No one knows the machinations of the day-to-day silver price better than Ted Butler.
Ted publishes bi-weekly commentary at www.butlerresearch.com, with a special focus on the silver market, which he’s been closely following for over 30 years. Ted is an expert’s expert.
So naturally, that’s whom I turned to for an in-depth perspective on what’s really going on with the silver price. As usual, Ted tells it like it is.
I think you’ll be fascinated by Ted’s tremendous insights…
Ted Butler on Silver Price Manipulation
Peter Krauth: Ted, you’re widely recognized as the foremost expert on manipulation in the silver futures market. How do you define manipulation, and how are the main players benefiting from that?
Ted Butler: Manipulation is another way of saying someone controls and dominates the market by means of an excessively large position. So, just by holding such a large concentrated position, the manipulation is largely explained. In real terms, whenever a single entity or a few entities come to dominate a market, all sorts of alarms should be sounded. This is at the heart of US antitrust law. It is no different under commodity law.
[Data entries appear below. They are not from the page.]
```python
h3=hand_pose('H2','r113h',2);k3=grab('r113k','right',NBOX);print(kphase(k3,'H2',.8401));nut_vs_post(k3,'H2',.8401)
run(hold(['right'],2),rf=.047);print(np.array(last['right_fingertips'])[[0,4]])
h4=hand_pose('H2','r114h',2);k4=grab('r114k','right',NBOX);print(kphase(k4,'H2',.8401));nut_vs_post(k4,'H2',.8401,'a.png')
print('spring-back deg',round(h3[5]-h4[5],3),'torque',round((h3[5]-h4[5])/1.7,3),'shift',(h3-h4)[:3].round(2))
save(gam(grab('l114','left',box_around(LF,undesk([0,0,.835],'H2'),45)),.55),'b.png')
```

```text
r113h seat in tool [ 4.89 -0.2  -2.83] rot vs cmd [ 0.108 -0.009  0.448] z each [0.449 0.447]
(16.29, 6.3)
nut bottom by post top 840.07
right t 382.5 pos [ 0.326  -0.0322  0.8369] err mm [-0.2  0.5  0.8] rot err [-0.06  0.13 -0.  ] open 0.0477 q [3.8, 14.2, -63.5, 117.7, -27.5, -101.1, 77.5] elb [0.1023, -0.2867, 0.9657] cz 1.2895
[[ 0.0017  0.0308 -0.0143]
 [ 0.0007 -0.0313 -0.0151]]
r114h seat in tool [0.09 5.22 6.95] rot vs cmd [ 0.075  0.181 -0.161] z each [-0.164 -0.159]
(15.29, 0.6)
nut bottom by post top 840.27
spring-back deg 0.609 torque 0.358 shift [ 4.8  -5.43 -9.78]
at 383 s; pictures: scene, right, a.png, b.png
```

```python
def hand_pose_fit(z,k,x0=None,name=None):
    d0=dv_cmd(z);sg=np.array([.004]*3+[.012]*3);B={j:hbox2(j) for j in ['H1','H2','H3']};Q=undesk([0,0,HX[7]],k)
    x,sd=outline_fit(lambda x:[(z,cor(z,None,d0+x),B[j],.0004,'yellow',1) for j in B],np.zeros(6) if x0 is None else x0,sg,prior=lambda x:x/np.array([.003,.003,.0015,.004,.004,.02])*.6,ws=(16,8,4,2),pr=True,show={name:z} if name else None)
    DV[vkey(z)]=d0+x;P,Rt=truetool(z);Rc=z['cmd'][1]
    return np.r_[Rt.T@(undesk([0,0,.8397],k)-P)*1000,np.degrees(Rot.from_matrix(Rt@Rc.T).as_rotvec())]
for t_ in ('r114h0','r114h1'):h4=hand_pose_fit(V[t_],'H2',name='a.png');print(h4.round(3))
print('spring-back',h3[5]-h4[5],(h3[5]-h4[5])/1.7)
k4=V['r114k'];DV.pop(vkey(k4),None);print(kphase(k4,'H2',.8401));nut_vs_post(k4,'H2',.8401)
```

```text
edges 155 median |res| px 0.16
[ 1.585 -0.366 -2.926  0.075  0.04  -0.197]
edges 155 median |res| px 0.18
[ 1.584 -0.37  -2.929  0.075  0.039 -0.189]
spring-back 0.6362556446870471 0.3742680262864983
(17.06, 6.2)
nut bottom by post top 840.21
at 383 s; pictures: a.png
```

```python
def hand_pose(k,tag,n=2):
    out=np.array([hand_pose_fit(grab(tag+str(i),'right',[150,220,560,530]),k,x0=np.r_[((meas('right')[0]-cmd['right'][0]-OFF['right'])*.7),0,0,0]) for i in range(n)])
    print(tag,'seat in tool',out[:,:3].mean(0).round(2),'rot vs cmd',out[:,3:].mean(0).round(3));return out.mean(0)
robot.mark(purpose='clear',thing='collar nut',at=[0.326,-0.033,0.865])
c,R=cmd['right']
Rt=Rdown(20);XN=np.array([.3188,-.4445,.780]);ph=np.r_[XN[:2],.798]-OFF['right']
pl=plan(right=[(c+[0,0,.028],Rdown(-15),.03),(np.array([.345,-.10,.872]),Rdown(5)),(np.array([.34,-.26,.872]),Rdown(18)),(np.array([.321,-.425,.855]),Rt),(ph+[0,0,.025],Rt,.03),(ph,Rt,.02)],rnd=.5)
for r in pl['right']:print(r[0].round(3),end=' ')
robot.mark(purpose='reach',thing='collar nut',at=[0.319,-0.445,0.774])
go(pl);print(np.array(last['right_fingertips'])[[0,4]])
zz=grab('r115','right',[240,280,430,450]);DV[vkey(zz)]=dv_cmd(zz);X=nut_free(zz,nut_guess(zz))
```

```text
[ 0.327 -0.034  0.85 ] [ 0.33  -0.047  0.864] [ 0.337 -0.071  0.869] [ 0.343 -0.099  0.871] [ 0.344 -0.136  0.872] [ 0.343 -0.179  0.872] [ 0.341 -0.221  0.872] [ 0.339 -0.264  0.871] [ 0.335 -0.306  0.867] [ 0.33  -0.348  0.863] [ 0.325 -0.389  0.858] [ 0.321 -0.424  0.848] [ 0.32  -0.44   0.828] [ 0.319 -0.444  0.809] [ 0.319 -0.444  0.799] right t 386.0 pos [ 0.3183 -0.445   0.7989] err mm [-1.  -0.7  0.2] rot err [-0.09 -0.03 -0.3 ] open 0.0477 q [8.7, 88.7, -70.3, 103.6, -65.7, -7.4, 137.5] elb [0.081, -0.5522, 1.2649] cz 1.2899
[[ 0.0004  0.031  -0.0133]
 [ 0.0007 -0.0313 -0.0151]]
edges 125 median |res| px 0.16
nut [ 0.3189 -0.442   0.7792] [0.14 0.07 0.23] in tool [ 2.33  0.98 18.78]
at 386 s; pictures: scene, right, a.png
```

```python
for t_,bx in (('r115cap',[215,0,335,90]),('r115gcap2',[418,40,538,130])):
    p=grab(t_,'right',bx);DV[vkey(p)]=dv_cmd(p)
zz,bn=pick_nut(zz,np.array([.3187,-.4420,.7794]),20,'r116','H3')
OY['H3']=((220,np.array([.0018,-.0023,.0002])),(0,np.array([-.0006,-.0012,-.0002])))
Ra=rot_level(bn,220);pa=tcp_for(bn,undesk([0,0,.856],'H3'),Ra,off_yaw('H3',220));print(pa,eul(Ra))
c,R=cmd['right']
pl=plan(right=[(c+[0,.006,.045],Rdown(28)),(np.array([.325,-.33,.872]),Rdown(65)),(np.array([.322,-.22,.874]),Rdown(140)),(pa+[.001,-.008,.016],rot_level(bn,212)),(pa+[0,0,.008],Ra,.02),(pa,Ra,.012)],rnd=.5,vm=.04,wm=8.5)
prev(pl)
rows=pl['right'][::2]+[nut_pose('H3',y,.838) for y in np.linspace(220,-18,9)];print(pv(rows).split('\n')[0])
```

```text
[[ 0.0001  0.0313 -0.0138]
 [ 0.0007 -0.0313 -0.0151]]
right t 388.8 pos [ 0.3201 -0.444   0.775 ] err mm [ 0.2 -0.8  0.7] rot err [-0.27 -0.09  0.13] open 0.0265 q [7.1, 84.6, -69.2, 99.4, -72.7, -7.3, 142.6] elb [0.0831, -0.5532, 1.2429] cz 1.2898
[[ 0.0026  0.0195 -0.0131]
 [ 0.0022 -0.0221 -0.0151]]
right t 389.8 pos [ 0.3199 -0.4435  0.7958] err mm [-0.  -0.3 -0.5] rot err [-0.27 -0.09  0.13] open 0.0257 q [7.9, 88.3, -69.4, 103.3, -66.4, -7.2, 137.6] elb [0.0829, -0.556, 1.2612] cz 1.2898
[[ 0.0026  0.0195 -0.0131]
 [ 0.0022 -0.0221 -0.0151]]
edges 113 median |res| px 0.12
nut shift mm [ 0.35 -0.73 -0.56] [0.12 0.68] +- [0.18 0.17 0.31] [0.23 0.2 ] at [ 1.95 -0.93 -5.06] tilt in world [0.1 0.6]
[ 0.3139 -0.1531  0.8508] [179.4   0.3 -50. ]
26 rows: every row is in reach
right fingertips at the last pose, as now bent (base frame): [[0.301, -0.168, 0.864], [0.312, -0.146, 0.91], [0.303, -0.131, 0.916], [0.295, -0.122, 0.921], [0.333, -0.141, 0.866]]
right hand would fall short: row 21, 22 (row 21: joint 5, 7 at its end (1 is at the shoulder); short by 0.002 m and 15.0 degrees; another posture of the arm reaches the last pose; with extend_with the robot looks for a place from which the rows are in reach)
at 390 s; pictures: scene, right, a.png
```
Price manipulation is the most serious market crime possible under commodity law. In fact, there is a simple and effective and time-proven antidote to manipulation that has existed for almost a century, and that solution is speculative position limits. Currently, the Commodities Futures Trading Commission (CFTC) is attempting to institute position limits in silver, but the big banks are fighting it tooth and nail.
As far as any benefits the manipulators may reap, it varies with each entity. But if you dominate and control a market by means of a large concentrated position, you can put the price wherever you desire at times, and that’s exactly what the silver manipulators do regularly. This explains why we have such wicked sell-offs in silver; because the big shorts pull all sorts of dirty market tricks to send the price lower.
PK: Could you tell us when and how you got started researching this matter?
TB: It started around 1985, when a brokerage client asked me to explain how silver could remain so low in price (in the single digits) when the world was consuming more metal than was being produced. I accepted the intellectual challenge, and it took me more than a year to figure out that the paper short positions on the Comex were so large as to constitute an almost unlimited supply. It was this paper supply that was depressing the price.
PK: Who are the main players in this manipulation scheme? On average, what percentage of Comex silver contracts are “controlled” by these main players?
TB: Under US commodity law, the names of individual traders are kept confidential. However, it is no secret that the commercial traders are the big shorts. It is also no secret that these big commercial shorts are mostly money center banks and financial institutions. Based upon government data and correspondence, the largest such short almost certainly is JPMorgan Chase & Co. (NYSE: JPM), who inherited their big silver short position from Bear Stearns when JPM took over that firm in 2008.
Together, the eight largest commercial silver shorts on the Comex generally account for 50% to 60% of the entire net Comex silver market, with JPMorgan alone holding around 25% or more of the entire market. I would hold that those percentages of concentration and control constitute manipulation, in and of themselves. By the way, there is no comparable concentration on the long side; only the short side of silver.